Our world after the Supreme Court has struck down the Defense of Marriage Act seems far from those Edwardian standards of manliness on the rugby pitch. But I am concerned that a similarly narrow standard may be gaining popularity among Christians. In standing against the gender and sexuality blur that characterizes our world today, Christians may unwittingly require our young people to prove themselves men or women. And I'm afraid the conservative Christian community may no longer have room for the young people who are different, for the boy poet or the girl athlete. That would be a great loss.

Lewis, of course, went on to become one of the most influential theologians of the modern era. In June, even The New York Times acknowledged this with a column entitled "C. S. Lewis, Evangelical Rock Star," an epithet that surely would have startled Lewis's childhood classmates. From an imaginative and artistic boy, Lewis grew up to accomplish great things in God's kingdom. And there are boys and girls in our churches today who have similar potential.

The current, widespread acceptance of homosexuality complicates our position. The Christian community has to stand against the sin of homosexuality (and dozens of other sexual aberrations) with a degree of focus and energy that it has never before needed to devote to this issue. Against the backdrop of shifting cultural norms, conservative Christians must make definitive stands. The situation requires it.

But this need for definition gives rise to its own set of problems. In 2005 Anthony Esolen explained the difficulty for young people and, in particular, boys:

The prominence of male homosexuality changes the language for teenage boys. It is absurd and cruel to say that the boy can ignore it. Even if he would, his classmates will not let him. All boys need to prove that they are not failures. They need to prove that they are on the way to becoming men.

Esolen argues that a culture of homosexuality forces young people to define themselves to their peers in a conspicuous way that was unnecessary in previous generations.

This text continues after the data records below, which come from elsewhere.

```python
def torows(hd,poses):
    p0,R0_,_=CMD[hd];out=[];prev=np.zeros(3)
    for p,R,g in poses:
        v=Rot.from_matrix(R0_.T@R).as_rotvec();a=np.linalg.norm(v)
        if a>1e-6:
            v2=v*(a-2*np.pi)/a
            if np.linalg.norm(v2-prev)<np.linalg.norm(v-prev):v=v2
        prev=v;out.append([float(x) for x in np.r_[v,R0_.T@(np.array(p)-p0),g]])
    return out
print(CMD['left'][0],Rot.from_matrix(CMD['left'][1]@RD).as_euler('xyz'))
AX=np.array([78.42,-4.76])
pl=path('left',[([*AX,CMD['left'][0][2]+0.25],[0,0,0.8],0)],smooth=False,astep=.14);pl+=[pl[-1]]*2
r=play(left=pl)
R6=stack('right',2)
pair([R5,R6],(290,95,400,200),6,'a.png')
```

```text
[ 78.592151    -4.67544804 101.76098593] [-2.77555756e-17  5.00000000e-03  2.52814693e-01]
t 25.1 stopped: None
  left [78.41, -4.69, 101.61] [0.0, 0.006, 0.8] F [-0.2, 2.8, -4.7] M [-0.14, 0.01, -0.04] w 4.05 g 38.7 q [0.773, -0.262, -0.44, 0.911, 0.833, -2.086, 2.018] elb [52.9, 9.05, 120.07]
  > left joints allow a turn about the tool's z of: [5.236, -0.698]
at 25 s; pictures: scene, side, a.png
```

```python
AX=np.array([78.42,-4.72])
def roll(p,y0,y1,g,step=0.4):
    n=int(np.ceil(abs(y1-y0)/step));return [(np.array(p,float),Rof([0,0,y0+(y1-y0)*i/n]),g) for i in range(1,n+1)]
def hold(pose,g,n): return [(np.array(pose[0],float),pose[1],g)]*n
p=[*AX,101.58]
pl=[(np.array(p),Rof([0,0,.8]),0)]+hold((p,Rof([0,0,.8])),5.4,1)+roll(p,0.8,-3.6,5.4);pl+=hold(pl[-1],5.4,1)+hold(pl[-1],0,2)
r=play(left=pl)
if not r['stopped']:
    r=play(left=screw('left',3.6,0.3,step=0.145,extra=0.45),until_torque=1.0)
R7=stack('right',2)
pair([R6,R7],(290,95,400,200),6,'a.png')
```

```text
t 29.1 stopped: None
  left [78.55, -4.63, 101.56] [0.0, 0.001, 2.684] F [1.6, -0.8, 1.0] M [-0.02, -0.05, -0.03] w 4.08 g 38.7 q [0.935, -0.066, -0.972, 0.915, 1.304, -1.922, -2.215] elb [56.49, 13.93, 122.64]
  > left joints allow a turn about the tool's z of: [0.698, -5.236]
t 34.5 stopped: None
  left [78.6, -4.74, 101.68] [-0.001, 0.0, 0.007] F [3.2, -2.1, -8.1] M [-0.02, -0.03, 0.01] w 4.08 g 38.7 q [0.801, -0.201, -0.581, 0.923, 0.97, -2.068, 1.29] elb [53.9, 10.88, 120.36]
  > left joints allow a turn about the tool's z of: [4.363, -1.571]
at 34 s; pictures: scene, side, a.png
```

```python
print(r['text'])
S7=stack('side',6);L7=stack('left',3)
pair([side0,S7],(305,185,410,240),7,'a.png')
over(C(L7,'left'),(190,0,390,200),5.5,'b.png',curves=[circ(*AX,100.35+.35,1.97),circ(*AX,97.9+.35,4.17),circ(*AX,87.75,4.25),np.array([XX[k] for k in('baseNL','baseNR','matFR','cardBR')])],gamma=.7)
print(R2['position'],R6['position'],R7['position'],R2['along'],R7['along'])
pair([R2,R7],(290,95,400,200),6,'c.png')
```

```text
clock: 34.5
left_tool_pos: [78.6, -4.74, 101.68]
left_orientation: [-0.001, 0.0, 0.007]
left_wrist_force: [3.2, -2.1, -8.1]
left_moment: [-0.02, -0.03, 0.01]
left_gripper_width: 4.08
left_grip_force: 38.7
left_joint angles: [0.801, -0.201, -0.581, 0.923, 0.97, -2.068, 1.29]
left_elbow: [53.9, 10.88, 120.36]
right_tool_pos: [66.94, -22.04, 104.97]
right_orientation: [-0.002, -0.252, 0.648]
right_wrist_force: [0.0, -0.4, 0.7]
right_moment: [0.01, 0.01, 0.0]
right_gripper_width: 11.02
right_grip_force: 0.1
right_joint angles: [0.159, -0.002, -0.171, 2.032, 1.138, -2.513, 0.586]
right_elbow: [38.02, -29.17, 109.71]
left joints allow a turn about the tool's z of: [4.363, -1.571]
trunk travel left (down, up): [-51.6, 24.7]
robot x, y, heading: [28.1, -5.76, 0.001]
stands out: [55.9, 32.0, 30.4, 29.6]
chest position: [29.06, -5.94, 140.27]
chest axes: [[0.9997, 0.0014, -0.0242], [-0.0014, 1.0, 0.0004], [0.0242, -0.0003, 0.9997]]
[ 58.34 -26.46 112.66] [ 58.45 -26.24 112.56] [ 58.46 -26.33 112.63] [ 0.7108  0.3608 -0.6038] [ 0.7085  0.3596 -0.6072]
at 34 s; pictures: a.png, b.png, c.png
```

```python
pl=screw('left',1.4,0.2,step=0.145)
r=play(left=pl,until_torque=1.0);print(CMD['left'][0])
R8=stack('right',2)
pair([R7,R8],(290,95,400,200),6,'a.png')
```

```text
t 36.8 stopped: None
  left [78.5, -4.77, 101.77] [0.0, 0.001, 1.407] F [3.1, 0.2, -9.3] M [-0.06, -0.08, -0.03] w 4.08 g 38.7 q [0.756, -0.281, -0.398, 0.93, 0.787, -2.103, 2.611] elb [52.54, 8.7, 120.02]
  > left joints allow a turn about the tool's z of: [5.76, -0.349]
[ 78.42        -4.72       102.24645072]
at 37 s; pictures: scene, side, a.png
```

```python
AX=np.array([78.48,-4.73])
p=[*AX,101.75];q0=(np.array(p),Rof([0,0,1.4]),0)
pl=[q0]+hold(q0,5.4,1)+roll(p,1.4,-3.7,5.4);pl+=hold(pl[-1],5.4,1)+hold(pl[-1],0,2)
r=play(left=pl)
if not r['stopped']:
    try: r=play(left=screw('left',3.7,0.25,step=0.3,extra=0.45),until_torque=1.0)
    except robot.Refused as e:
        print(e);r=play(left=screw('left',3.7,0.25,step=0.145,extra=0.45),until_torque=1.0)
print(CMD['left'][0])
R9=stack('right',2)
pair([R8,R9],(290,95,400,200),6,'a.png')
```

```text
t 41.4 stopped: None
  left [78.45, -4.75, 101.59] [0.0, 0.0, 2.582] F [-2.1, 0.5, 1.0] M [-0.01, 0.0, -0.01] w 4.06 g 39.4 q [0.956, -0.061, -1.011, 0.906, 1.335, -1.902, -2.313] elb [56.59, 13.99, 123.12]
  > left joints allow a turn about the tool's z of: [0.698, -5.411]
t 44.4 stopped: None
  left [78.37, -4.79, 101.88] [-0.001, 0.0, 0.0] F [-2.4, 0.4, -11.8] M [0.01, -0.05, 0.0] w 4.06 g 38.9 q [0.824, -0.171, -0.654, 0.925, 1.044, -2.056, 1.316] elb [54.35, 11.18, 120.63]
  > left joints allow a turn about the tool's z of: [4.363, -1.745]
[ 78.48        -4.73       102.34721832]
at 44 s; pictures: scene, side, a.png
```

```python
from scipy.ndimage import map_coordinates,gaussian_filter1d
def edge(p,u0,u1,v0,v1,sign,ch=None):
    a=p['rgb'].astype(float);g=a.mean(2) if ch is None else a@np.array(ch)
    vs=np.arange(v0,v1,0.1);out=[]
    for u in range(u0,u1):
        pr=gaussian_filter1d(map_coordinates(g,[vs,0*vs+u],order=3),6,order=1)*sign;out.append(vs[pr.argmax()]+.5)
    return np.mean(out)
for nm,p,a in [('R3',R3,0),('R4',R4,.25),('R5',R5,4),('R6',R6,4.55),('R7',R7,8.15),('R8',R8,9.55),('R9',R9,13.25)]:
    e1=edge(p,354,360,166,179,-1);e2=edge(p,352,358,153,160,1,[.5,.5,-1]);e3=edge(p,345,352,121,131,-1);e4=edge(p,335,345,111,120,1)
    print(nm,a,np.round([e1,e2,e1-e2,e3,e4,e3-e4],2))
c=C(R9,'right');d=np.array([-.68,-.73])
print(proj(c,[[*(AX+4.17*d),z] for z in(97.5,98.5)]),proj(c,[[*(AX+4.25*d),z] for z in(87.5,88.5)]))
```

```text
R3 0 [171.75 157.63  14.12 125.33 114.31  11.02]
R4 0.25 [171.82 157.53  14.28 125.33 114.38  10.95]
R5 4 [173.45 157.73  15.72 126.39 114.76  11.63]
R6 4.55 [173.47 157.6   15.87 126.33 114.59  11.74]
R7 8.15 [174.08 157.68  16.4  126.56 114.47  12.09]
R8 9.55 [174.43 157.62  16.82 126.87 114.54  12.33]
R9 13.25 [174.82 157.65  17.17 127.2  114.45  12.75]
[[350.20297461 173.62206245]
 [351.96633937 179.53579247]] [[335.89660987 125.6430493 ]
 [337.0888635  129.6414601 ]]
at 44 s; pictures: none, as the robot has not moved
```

That was 2005. Now, in 2013, the situation has changed somewhat. Post-DOMA, in a world where a transgender first-grader uses the girl's bathroom, the culture at large is no longer so obviously forcing people to be either one thing or another. Gender and sexuality are fluid concepts in today's world. They are a journey of personal choices and preferences, subject to change at a moment's notice. As far as the world is concerned, our young people do not have to define themselves as anything.

But in the conservative Christian community, we are still holding firm. We are pushing back against the blur by proclaiming the creation pattern, the beauty and complementarity of gender differences, and the need for young people to embrace their gender responsibilities.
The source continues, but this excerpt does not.